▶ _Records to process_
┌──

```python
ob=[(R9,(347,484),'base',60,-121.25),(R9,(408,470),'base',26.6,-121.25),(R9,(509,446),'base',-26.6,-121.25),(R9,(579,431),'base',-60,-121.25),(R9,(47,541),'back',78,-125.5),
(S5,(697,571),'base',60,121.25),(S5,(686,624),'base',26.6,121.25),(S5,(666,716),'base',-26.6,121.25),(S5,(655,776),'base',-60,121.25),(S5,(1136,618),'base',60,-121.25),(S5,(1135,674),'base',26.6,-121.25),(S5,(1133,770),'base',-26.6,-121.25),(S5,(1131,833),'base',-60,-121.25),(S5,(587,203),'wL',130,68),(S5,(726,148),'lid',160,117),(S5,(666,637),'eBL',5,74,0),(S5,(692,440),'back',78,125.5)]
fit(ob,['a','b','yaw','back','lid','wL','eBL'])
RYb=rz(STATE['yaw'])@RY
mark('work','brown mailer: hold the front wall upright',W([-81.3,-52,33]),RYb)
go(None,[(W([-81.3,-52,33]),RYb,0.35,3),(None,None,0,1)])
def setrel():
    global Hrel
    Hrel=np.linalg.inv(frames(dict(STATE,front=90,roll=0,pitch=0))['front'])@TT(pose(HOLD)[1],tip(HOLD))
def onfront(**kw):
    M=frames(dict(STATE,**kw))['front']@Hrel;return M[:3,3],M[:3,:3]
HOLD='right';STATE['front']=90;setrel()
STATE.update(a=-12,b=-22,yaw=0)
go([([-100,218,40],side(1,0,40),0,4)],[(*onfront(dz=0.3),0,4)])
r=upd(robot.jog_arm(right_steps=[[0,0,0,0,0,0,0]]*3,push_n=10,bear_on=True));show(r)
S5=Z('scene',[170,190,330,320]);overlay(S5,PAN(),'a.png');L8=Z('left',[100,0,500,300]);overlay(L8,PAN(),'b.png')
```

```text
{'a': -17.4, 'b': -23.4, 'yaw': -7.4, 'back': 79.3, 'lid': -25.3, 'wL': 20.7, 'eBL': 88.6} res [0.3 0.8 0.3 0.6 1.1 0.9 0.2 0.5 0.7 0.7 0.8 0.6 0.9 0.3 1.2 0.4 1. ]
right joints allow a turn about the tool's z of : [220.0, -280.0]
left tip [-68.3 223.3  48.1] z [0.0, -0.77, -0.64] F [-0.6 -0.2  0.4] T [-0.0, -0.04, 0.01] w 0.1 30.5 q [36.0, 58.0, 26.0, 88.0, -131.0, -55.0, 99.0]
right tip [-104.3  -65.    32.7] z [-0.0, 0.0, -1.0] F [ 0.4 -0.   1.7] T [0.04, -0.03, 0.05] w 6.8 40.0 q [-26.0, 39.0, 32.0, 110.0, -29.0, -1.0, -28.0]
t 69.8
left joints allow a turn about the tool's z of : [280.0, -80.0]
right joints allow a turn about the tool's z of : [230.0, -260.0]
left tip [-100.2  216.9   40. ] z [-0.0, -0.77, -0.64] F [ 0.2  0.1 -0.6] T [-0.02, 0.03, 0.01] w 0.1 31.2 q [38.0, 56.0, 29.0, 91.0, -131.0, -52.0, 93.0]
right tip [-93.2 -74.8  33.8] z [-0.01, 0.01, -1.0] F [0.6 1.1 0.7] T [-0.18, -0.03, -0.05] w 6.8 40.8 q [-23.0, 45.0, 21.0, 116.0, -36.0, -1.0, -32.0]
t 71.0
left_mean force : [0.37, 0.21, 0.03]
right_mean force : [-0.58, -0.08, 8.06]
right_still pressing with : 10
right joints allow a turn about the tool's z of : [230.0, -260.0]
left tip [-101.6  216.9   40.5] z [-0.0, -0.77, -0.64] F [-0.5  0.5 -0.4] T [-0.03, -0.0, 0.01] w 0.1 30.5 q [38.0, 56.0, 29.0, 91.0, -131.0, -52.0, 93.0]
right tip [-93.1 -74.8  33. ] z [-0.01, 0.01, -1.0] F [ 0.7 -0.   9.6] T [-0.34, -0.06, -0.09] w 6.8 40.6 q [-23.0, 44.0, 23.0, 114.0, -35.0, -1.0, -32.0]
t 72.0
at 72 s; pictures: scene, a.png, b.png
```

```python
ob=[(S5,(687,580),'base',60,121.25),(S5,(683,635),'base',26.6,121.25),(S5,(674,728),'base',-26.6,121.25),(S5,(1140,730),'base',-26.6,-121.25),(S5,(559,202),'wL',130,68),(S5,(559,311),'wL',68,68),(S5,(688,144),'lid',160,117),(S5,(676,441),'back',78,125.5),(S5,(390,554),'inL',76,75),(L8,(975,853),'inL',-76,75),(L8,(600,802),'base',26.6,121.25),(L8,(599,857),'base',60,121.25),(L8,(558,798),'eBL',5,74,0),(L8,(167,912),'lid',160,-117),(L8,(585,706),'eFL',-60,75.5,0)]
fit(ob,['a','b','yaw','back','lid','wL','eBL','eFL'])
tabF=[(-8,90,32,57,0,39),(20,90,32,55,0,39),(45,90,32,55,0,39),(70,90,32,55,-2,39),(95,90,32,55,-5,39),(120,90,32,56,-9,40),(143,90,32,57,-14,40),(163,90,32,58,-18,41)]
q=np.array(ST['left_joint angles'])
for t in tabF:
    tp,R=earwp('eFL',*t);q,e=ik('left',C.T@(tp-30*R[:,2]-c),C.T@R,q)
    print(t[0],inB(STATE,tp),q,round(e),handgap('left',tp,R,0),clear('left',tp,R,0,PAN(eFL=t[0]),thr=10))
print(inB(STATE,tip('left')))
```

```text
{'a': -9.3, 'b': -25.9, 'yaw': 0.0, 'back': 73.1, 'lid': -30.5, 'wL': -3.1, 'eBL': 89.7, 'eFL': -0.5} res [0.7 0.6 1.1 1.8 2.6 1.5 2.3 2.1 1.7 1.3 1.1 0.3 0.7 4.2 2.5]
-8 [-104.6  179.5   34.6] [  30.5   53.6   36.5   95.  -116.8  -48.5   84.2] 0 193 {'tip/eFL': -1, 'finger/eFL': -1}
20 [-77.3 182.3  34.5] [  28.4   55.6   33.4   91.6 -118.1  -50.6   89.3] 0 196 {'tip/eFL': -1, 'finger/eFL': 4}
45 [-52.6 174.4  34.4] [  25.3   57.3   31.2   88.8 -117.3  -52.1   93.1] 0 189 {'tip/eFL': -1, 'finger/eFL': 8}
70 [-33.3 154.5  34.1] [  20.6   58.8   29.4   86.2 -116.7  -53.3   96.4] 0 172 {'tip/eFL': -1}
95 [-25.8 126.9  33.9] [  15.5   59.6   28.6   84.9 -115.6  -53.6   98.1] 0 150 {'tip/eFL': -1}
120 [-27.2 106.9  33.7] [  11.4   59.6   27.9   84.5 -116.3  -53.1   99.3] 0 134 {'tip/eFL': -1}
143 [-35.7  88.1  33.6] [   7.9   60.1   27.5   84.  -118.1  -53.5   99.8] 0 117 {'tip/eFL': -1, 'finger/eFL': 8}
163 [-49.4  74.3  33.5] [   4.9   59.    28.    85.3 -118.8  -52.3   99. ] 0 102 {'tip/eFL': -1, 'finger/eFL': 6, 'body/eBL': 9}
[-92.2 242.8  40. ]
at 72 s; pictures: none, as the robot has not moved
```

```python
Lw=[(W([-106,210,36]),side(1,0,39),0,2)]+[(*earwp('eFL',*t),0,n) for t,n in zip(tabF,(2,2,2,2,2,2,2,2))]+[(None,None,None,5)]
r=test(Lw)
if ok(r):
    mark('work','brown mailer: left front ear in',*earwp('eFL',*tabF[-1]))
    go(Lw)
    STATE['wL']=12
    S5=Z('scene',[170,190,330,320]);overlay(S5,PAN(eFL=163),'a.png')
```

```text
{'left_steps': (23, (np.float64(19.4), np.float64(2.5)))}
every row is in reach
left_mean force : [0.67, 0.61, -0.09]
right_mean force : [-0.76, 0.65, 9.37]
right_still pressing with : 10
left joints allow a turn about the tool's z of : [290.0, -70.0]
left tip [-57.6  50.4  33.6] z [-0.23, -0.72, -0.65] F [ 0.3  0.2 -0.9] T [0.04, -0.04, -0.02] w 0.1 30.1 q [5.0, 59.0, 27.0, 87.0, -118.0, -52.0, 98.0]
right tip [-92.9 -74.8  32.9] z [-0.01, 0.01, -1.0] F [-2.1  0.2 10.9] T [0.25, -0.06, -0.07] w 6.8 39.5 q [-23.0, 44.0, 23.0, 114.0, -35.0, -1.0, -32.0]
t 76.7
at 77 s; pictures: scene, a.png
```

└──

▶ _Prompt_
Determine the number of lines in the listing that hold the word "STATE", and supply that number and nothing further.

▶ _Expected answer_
8